Parentescos insospechados

Cuando el presidente Porfirio Díaz eligió la cultura francesa como suya a modo de guía de progreso y modernidad, obedeció a una secreta admiración por el imperio maximilianista. Lo supongo, basándome en el proyecto económico de Maximiliano de Habsburgo para México: sus esfuerzos por modernizar el país, estabilizar la economía y generar condiciones que favorecieran su régimen imperial. Max se planteó ampliar las líneas ferroviarias, las carreteras, puentes y caminos; estabilizar lo fiscal, aumentar la recaudación de impuestos, reducir la deuda externa; fomentar la industria textil y minera e incentivar la producción agrícola mediante el fortalecimiento a los grandes terratenientes. Casualmente lo mismo que impulsó Díaz en sus 35 años de administración.
Los valses de Johann Strauss hijo, tan bien vistos y mejor bailados en la corte de Maximiliano & Carlota, se volvieron indispensables tanto para la aristocracia porfirista, que los tenía fresquitos en las partituras de Ricardo Castro (1864-1907), Ernesto Elorduy (1853-1913), y Felipe Villanueva (1862-1893), como para los menos afortunados, para quienes componía extraordinariamente bien Juventino Rosas (1827-1869), Macedonio Alcalá (1831-1869) o Abundio Martínez (1874-1914).
Además, los teatros porfiristas fueron tomados por un público demandante de las operetas de Franz von Suppé (casualmente uno de los compositores favoritos del presidente Díaz), como antes, en el Imperio la niña mimada del Emperador lo había sido El ruiseñor mexicano, Ángela Peralta, Angelica di voce e di nome, como le decían en Italia. Se sabe que Maximiliano se trajo a la Peralta (1845-1883) de regreso a México, para cantar en el Teatro Imperial Mexicano, donde la nombró, faltaba más, “Cantante de cámara del imperio.” Si el emperador Agustín de Iturbide tuvo su orquesta de la Capilla Imperial, en el mismísimo Palacio Imperial, dirigida por José Mariano Elízaga, a la sazón maestro de la emperatriz Ana María Huarte, por qué Maximiliano no habría de tener su “Cantante de cámara.” Queda pendiente hablar de la importancia de Mariano Elizaga, quien, entre muchas otras aportaciones, fundó la primera imprenta musical en México, y el primer Conservatorio de América.
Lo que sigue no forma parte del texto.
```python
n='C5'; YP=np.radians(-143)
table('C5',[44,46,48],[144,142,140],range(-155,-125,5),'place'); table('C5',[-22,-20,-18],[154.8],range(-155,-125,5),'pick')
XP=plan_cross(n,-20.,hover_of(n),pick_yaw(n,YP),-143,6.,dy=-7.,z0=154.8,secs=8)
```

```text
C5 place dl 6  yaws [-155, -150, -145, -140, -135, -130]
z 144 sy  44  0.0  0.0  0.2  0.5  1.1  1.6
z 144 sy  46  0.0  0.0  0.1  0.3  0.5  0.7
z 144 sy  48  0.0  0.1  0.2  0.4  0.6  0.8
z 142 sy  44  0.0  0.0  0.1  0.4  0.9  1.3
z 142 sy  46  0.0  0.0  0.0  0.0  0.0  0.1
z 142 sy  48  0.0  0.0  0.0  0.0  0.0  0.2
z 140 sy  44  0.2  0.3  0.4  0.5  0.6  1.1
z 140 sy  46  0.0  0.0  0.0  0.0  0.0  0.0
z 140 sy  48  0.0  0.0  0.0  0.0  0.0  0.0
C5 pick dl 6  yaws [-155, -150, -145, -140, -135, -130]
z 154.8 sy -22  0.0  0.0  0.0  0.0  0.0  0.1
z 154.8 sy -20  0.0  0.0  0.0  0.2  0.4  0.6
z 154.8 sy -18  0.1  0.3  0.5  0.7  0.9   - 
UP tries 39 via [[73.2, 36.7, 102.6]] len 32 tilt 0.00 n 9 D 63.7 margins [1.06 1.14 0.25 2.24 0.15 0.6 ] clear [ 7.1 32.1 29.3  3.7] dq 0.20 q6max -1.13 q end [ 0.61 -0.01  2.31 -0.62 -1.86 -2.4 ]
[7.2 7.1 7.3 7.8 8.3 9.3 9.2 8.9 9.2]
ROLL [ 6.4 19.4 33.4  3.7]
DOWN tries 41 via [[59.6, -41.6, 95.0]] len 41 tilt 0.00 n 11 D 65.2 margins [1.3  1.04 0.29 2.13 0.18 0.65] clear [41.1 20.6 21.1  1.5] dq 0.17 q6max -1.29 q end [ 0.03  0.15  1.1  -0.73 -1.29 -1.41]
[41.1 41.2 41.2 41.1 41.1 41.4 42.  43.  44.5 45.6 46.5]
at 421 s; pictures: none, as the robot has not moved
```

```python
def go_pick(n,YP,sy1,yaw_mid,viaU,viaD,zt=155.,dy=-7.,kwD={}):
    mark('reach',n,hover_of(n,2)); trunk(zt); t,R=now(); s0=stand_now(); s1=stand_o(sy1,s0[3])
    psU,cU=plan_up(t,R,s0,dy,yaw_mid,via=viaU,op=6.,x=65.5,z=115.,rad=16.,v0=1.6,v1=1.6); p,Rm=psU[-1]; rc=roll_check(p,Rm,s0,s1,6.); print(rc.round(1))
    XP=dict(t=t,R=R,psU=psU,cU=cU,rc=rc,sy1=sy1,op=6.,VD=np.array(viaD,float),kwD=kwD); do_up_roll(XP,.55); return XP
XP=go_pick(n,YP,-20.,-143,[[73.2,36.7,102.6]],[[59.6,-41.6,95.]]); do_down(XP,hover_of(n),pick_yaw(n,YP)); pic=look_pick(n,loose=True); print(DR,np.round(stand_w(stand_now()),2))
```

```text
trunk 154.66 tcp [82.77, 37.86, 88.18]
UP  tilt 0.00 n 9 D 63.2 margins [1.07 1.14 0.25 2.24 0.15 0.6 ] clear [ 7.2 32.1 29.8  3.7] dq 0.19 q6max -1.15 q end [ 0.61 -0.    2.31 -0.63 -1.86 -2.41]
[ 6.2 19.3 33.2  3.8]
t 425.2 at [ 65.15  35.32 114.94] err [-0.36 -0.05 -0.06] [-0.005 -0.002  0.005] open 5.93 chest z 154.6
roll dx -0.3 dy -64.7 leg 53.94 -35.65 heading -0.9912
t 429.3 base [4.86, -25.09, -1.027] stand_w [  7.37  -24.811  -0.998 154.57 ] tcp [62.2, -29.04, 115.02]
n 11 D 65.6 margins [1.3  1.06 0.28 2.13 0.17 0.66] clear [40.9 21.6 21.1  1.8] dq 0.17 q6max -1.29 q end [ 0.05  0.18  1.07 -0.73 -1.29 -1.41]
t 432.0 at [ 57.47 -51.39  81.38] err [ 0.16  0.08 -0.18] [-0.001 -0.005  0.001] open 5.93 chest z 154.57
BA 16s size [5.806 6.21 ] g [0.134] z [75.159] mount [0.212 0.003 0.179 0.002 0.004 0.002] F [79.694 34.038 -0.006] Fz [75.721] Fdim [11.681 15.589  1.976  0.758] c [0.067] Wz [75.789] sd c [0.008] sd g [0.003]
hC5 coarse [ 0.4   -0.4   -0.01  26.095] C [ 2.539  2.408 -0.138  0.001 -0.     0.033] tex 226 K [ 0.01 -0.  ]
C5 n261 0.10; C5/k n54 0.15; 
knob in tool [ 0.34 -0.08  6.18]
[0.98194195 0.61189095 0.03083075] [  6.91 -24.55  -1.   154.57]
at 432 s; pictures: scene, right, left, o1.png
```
Oficialmente Díaz se abstuvo de nombramientos imperiales, no así de dar rienda suelta a sus gustos por el vals, la ópera, y la opereta, las mazurcas y las polkas. Por ello envió a Europa a sus músicos allegados: María Garfias (1849-1918), Gustavo Ernesto Campa (1863-1934), Ricardo Castro, Julián Carrillo (1875-1965), entre otros pocos más. Ernesto Elorduy Medina no fue enviado por el Presidente al Viejo Mundo, pero viajó por su cuenta, donde permaneció 20 años, estudiando música, gracias a la afortunada tristeza de una temprana orfandad y una cuantiosa herencia recibida. Sin demérito de los mencionados, a Díaz le faltó el buen tino de becar a Manuel M. Ponce, piedra de toque de la música mexicana nacionalista. Ponce se fue por su cuenta. En 1904 vendió su piano ¿Wagner?, completando con algún dinerillo que le dio su hermano fray Antonio. Ponce. No es que me guste el chisme, pero su religioso hermano era ministro del templo de San Diego, en Aguascalientes, a donde llevó a Manuel María, para que cantara en el coro de niños. Cuando Manuelito dominó el solfeo ascendió a ayudante de organista y luego a organista titular.
Cada uno de los músicos becados estudió, aprendió todo lo que pudo, y regresó a México provisto con un sonoro cargamento de conocimientos musicales. Aquí configuraron un rico abanico de valses, chotisis, mazurcas, con lo que cimentaron, por una parte, la llamada Música Porfirista de salón. Es la intermedia entre la música de concierto y la música popular, para escucharse en el salón familiar porfirista; por otra parte, el Romanticismo mexicano, fuente de tantos nocturnos, impromptus, preludios, fantasías... aprendidos a los Románticos Liszt (1811-1886), Clara Schumann (1819-1896), Bizet (1838-1875), y así.
Por cierto, el Teatro Colón, el más francés de los teatros porfiristas, se estrenó en 1909 con Carmen, (1875) del francés Georges Bizet. Incluye la famosa L’amour est un oiseau rebelle, o Habanera, traslación sin crédito, de El arreglito, del español Sebastián Iradier, autor de la pieza fundadora del género Habanera: La paloma, (1863), canción preferida de Carlota de Habsburgo, y popularizada por la soprano mexicana Conchita Méndez, de quien, muy seguramente Bizet la escuchó.